My Senator and Me: A Dog’s-Eye View of Washington, D.C. By Senator Edward M. Kennedy. Illustrated by David Small. Scholastic. $16.99.
Up before Daybreak: Cotton and People in America. By Deborah Hopkinson. Scholastic. $18.99.
It often helps to dress up factual books with amusing “framing stories” to make the information more interesting to young readers. That’s the approach of My Senator and Me, which is ostensibly narrated by one of Senator Edward Kennedy’s two Portuguese water dogs, Splash (full name: Champion Amigo’s Seventh Wave – a bit hoity-toity for a “reach out to everyone” book). Splash, it seems, helps the senator get through the day, accompanying him to work and playing with him so he gets some relaxation – and even, in one funny scene, barking at just the right time, so committee members who are arguing about two versions of a bill relax, forget their tension and come up with a suitable compromise.
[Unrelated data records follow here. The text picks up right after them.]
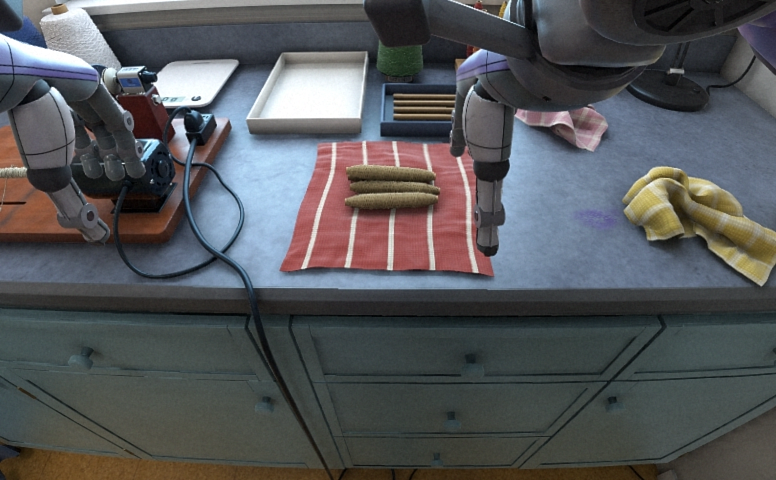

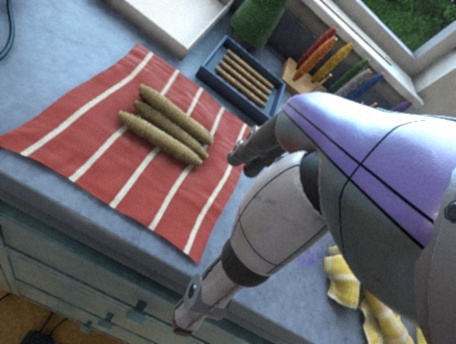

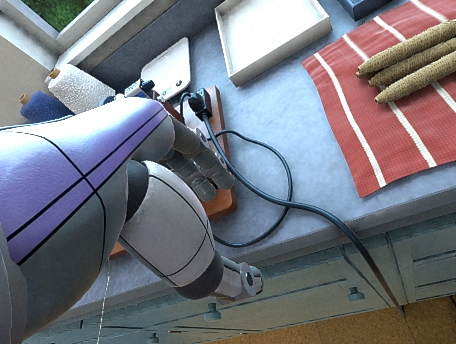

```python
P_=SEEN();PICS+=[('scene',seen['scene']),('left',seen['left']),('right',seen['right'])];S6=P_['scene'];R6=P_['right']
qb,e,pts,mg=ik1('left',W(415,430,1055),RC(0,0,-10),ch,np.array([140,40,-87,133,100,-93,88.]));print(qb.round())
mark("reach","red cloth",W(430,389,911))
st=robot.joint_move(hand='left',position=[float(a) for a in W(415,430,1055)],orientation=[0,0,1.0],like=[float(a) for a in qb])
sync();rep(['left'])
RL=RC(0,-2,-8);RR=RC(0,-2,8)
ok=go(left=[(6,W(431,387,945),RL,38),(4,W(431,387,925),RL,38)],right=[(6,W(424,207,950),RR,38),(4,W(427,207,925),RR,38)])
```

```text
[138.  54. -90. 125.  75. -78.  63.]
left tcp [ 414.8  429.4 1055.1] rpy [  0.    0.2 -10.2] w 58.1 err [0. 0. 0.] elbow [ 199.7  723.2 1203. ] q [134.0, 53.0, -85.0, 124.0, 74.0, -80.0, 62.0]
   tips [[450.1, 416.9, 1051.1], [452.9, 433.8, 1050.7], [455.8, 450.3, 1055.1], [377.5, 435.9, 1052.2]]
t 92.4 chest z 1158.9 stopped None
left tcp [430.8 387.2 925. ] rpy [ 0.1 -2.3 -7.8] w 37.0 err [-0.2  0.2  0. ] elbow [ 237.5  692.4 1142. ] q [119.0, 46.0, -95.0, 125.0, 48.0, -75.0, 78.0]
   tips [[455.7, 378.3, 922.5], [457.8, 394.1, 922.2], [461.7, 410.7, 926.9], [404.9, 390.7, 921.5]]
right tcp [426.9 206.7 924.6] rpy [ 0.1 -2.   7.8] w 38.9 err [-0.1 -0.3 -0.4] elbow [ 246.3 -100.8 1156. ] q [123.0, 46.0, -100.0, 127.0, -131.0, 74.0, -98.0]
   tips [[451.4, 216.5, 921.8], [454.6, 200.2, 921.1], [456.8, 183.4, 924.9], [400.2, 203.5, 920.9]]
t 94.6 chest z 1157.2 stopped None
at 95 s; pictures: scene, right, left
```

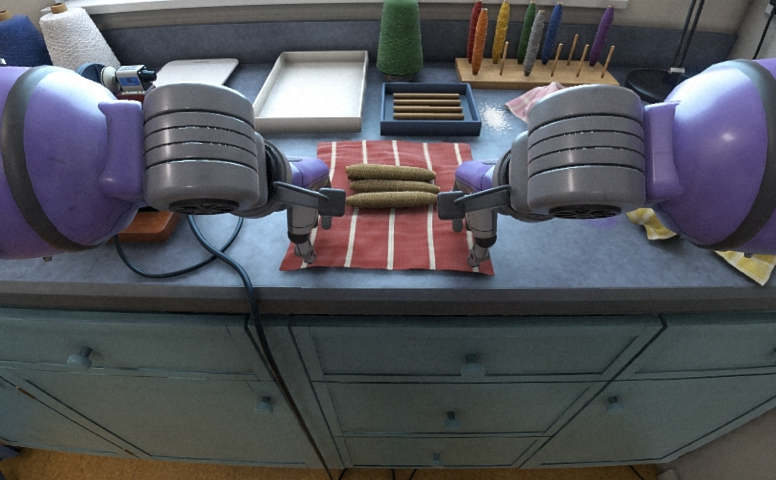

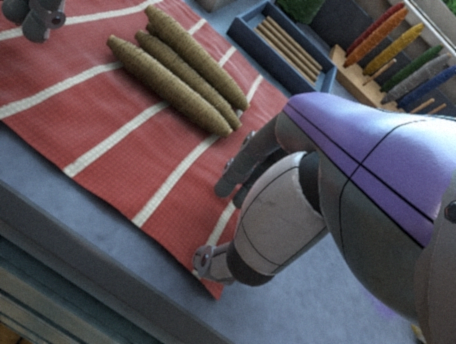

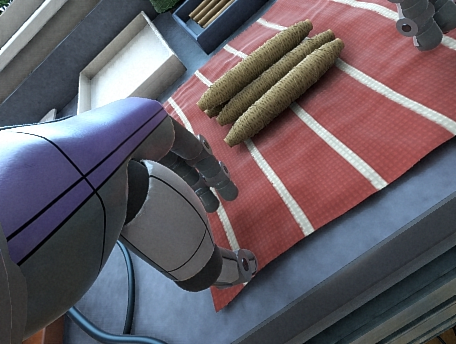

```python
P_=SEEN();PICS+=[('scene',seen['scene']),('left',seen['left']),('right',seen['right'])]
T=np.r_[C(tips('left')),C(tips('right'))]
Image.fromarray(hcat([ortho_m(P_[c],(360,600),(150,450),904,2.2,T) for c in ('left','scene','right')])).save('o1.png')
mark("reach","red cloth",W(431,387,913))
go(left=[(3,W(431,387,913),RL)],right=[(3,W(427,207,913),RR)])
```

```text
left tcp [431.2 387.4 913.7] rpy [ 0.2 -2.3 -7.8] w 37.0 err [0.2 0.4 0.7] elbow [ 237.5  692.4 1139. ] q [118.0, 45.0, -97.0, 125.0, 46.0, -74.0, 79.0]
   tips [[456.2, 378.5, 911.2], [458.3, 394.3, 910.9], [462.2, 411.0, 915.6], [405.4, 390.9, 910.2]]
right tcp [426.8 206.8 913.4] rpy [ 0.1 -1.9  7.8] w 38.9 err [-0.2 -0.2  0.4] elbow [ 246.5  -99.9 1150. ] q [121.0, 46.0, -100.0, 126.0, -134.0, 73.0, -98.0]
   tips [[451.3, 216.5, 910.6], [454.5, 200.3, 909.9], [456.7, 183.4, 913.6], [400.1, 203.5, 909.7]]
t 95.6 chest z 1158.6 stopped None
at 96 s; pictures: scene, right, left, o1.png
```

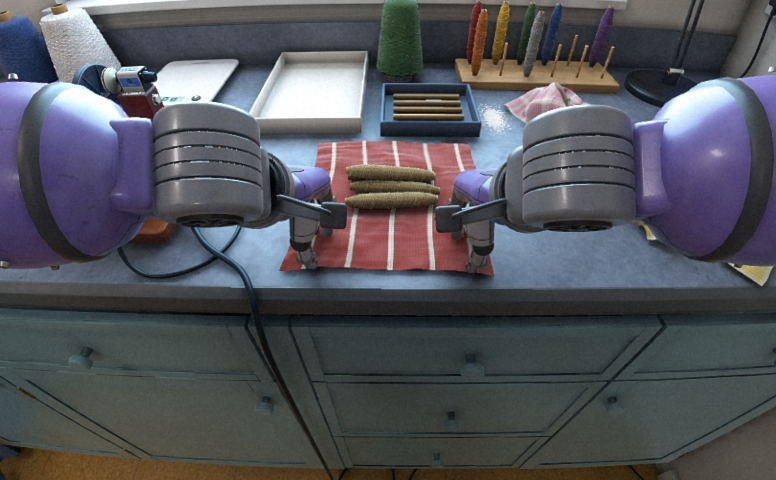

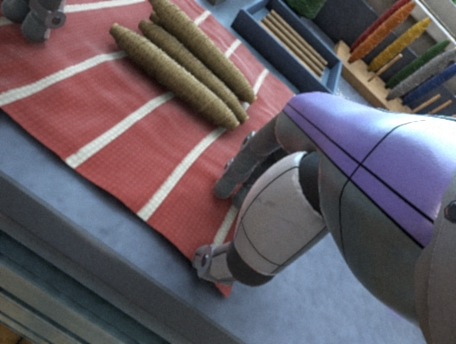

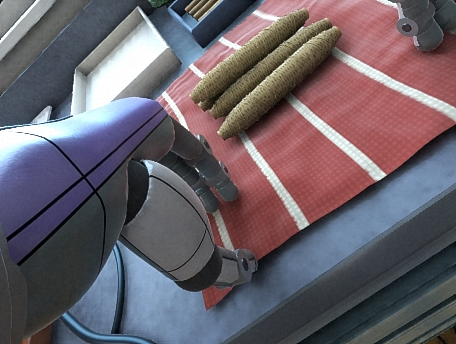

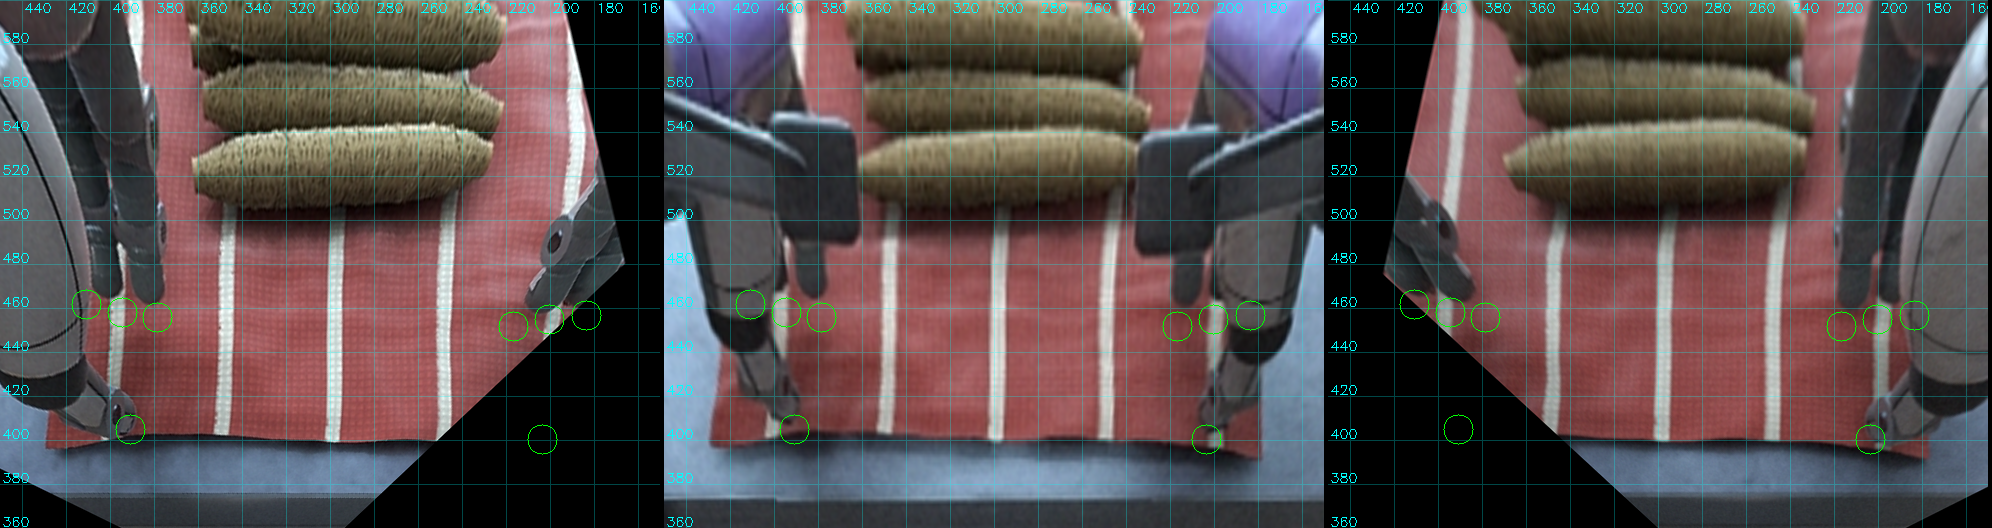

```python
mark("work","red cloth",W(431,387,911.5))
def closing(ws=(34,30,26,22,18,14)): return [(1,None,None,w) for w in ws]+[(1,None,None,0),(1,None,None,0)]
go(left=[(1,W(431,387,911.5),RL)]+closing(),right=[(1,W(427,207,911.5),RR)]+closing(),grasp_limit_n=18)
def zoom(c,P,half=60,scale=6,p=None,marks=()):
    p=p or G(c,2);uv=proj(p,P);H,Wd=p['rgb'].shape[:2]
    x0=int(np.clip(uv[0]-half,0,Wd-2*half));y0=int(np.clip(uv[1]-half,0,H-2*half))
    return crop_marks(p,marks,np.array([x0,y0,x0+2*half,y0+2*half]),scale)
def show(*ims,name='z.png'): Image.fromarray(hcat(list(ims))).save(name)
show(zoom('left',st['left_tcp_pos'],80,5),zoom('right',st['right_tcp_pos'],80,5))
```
David Small’s illustrations make everyone and everything in Washington look endearing – a bit far from reality, but this is, after all, a book for young readers. Small shows the inside of Kennedy’s office, the underground train that runs from the Senate office building to the Capitol, and numerous sights of Washington: White House, Lincoln Memorial, Kennedy Center and more. Notably absent are the extensive and intrusive security measures that have turned these once-beautiful buildings and memorials into fortresses – but, again, this is a book for young readers. Kennedy himself, looking trimmer in these illustrations than in real life (you can compare Small’s pictures with the photo on the back cover), is of course the hero of the narrative, as he pushes successfully for an education bill. The most endearing scenes show Kennedy and Splash playing together, but the meat of the book is in the text, explaining how daily legislative work is done. My Senator and Me is an enjoyable story with some genuinely useful underpinnings. Parents, whatever their political leanings, will here find Kennedy and Splash to be pleasant, intelligent guides to the lawmaking process.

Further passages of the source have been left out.